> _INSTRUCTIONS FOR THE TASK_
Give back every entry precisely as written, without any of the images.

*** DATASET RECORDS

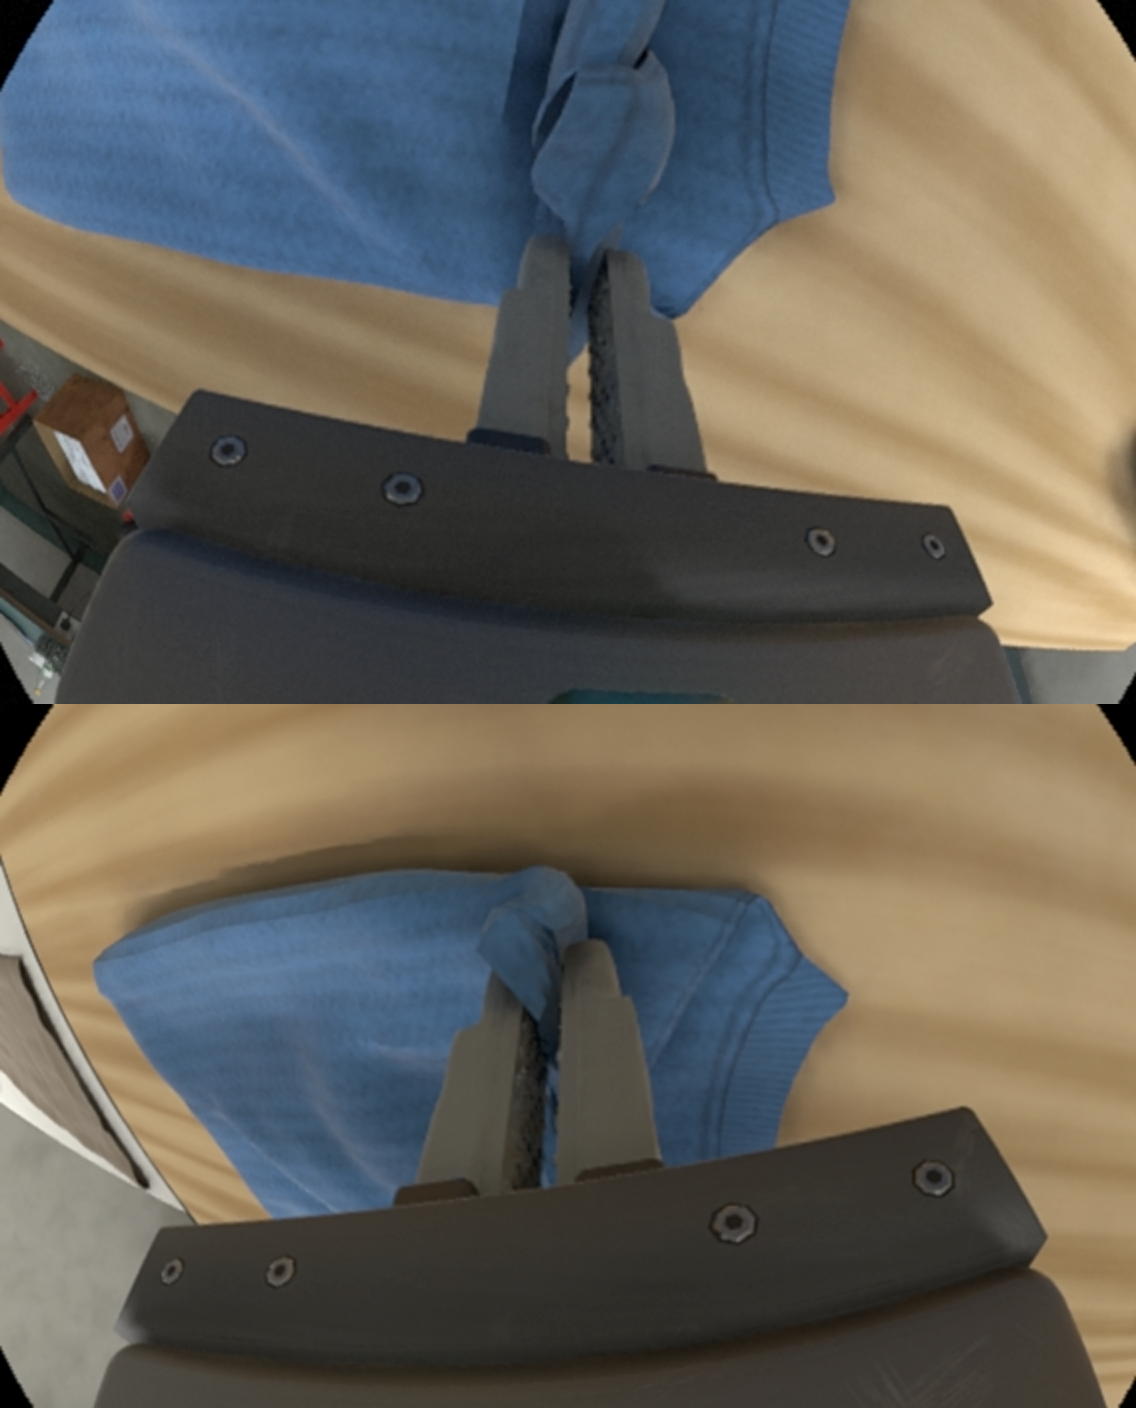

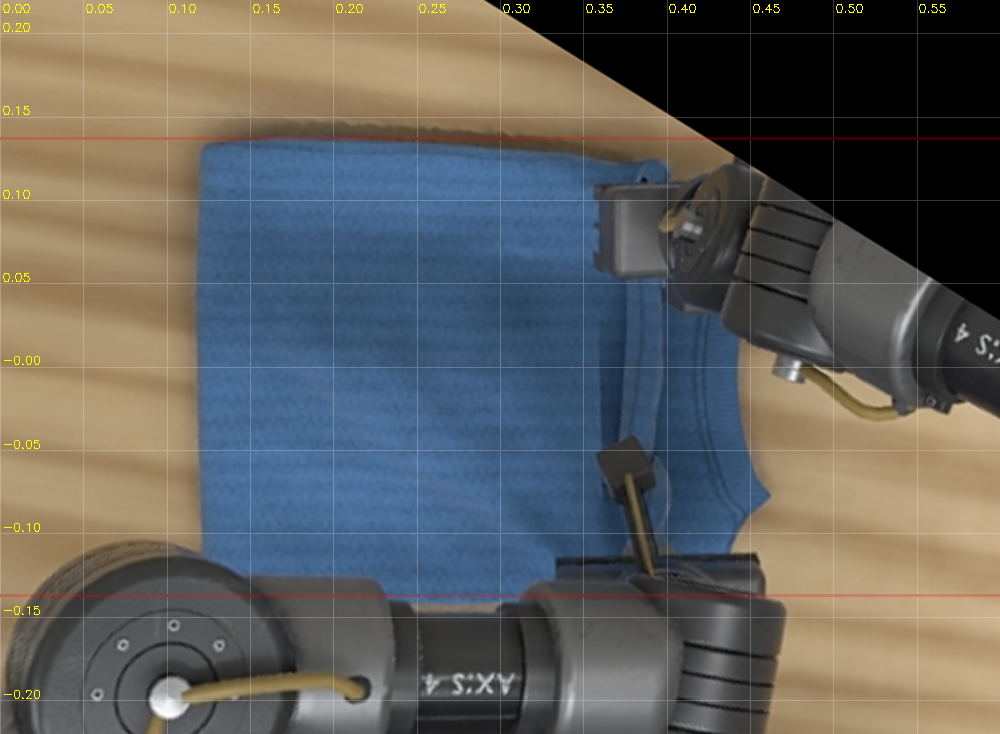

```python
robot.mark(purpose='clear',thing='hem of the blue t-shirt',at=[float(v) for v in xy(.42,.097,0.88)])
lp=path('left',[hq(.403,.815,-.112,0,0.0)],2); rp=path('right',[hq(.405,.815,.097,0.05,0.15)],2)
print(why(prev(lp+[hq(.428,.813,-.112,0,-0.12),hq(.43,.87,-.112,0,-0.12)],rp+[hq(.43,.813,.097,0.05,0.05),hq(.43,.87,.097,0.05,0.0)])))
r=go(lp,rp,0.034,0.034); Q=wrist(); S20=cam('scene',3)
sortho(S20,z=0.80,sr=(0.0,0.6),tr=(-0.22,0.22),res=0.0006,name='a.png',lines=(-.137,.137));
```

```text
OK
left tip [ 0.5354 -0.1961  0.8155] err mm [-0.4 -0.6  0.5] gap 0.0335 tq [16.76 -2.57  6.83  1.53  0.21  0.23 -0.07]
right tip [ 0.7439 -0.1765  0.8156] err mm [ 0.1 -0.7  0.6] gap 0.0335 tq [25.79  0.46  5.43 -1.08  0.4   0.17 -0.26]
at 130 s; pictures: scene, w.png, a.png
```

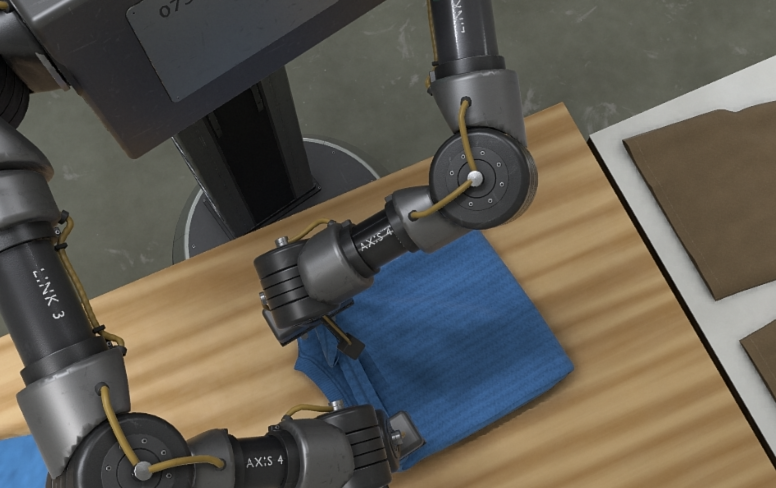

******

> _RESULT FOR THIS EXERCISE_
```python
robot.mark(purpose='clear',thing='hem of the blue t-shirt',at=[float(v) for v in xy(.42,.097,0.88)])
lp=path('left',[hq(.403,.815,-.112,0,0.0)],2); rp=path('right',[hq(.405,.815,.097,0.05,0.15)],2)
print(why(prev(lp+[hq(.428,.813,-.112,0,-0.12),hq(.43,.87,-.112,0,-0.12)],rp+[hq(.43,.813,.097,0.05,0.05),hq(.43,.87,.097,0.05,0.0)])))
r=go(lp,rp,0.034,0.034); Q=wrist(); S20=cam('scene',3)
sortho(S20,z=0.80,sr=(0.0,0.6),tr=(-0.22,0.22),res=0.0006,name='a.png',lines=(-.137,.137));
```

```text
OK
left tip [ 0.5354 -0.1961  0.8155] err mm [-0.4 -0.6  0.5] gap 0.0335 tq [16.76 -2.57  6.83  1.53  0.21  0.23 -0.07]
right tip [ 0.7439 -0.1765  0.8156] err mm [ 0.1 -0.7  0.6] gap 0.0335 tq [25.79  0.46  5.43 -1.08  0.4   0.17 -0.26]
at 130 s; pictures: scene, w.png, a.png
```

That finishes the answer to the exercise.